レンゲバッジ。それは水面に浮かぶ蓮華を連想させるような美しい装飾が施されたバッジだった。緑色の表面に華の浮き彫りがありその浮き彫りの部分だけが僅かに桃色に輝いている。
チアキはナツキの手をとり、立てるか? と言ってくる。ナツキはなんだか気恥ずかしくなり、顔を僅かに赤らめながら頷いた。
立ち上がりチアキと向かい合う。
「負けるはずが無いと思っていたが――」
チアキが言う。柔らかい微笑みが今の彼女の表情にはある。きっとそういう表情のほうが似合う人なのだろうとナツキは思った。
「それが慢心だと言うことに気づいた。思えばいつしか私は私が嫌うトレーナーたちと同じになっていたのかもしれない。そいつらを一番嫌悪しながら、そいつらに勝つために強くなりながら、そいつらと同じだったなんておかしな話だな」
言って目を伏せた。きっとこの人もこの人なりに後悔しているのだろうとナツキは思った。いつの間にか戦いの狂気に飲まれていたことを。でも自分自身の間違いに気付けたなら、変わることが出来る。
「きっと、大丈夫ですよ」
ナツキが言った。それでチアキは顔を上げる。
「それに気づけたんだもの。なら、まだ大丈夫。もう一度ポケモンを信じてあげてください。……貴女を馬鹿にしたトレーナーたちは私も許せない。でも、ポケモンバトルはそんなに悲しいものじゃないんですよ。えっと……、上手く言えないけど楽しいこともあるって言うか、……あ。でも別に戦いが好きとかじゃなくって――」
言葉がまとまらず混乱し始める。そんな様子を見てチアキは笑った。そしてナツキの頭に手を置いた。

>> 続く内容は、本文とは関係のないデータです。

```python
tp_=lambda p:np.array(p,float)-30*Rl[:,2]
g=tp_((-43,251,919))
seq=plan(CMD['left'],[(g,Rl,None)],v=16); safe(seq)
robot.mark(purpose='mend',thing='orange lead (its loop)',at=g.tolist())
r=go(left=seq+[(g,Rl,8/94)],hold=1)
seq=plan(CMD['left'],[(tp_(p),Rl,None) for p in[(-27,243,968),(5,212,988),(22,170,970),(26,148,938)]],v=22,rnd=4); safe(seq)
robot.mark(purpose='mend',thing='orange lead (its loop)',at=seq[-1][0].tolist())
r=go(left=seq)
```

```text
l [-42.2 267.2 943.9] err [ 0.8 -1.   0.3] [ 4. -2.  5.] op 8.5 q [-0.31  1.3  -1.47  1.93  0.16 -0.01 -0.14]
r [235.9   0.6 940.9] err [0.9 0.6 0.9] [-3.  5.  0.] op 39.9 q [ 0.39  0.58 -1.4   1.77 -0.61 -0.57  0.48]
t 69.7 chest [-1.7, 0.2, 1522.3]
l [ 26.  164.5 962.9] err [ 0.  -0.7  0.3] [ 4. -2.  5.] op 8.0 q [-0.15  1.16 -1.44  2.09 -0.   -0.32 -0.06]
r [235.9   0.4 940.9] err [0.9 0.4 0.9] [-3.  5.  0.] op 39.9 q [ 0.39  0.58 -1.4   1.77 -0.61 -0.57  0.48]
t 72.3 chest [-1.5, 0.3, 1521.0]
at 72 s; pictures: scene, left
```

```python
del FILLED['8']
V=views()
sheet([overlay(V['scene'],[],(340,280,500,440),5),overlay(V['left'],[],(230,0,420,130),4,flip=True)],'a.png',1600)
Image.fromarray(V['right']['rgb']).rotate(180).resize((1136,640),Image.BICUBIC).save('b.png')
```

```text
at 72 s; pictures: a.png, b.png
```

「よく分かっているさ。言葉なんかで説明できるものじゃない。そうだろ」
そう言ってナツキの頭を撫でた。それでなんだかナツキは恥ずかしくなって首を縮めた。
「……何だか、お姉さんみたい」
ナツキが小声で呟く。
「ん? なんか言ったか?」
「いいえっ、何でもありません」
ナツキが首を必要以上に振りながらそれを全否定した。当たり前だ。否定しなければ恥ずかさのあまり顔が赤くなっているのがばれてしまうだろうから。
カメックスをモンスターボールに戻し、チアキはキリハジムを後にするナツキの背中を見送った。
別れ際、二人は約束をした。
「また戦いましょう。今度はポケモンバトルを」
そうナツキは言って固い握手を交わした。それで何だか自分の罪が少しばかり軽くなった気がした。
チアキは握手した右手を見つめる。そしてジム内を見渡した。ジム内はところどころ破壊され見る影も無い。
「……ひどい有様だな」
そう言って両手を着物の袖に入れる。その時、背後に気配を感じた。それは今しがた感じた気配ではない。ナツキと戦っている間中、ずっと感じていた気配だ。チアキは目をつぶり、気配の数を探った。
その気配は四つあった。動きからしてその道の熟練者。恐らく全員男だろう。チアキはため息のようなものを一つついてから言った。
「出てくるがいい。ずっと見ていたのだろう」
すると暗闇から影が躍り出た。その影はチアキが感じた通り確かに四つあった。そして全員男のようだ。ようだ、というのはその連中の服装が全部同じだからもしかすると女が混じっているかもしれないということだ。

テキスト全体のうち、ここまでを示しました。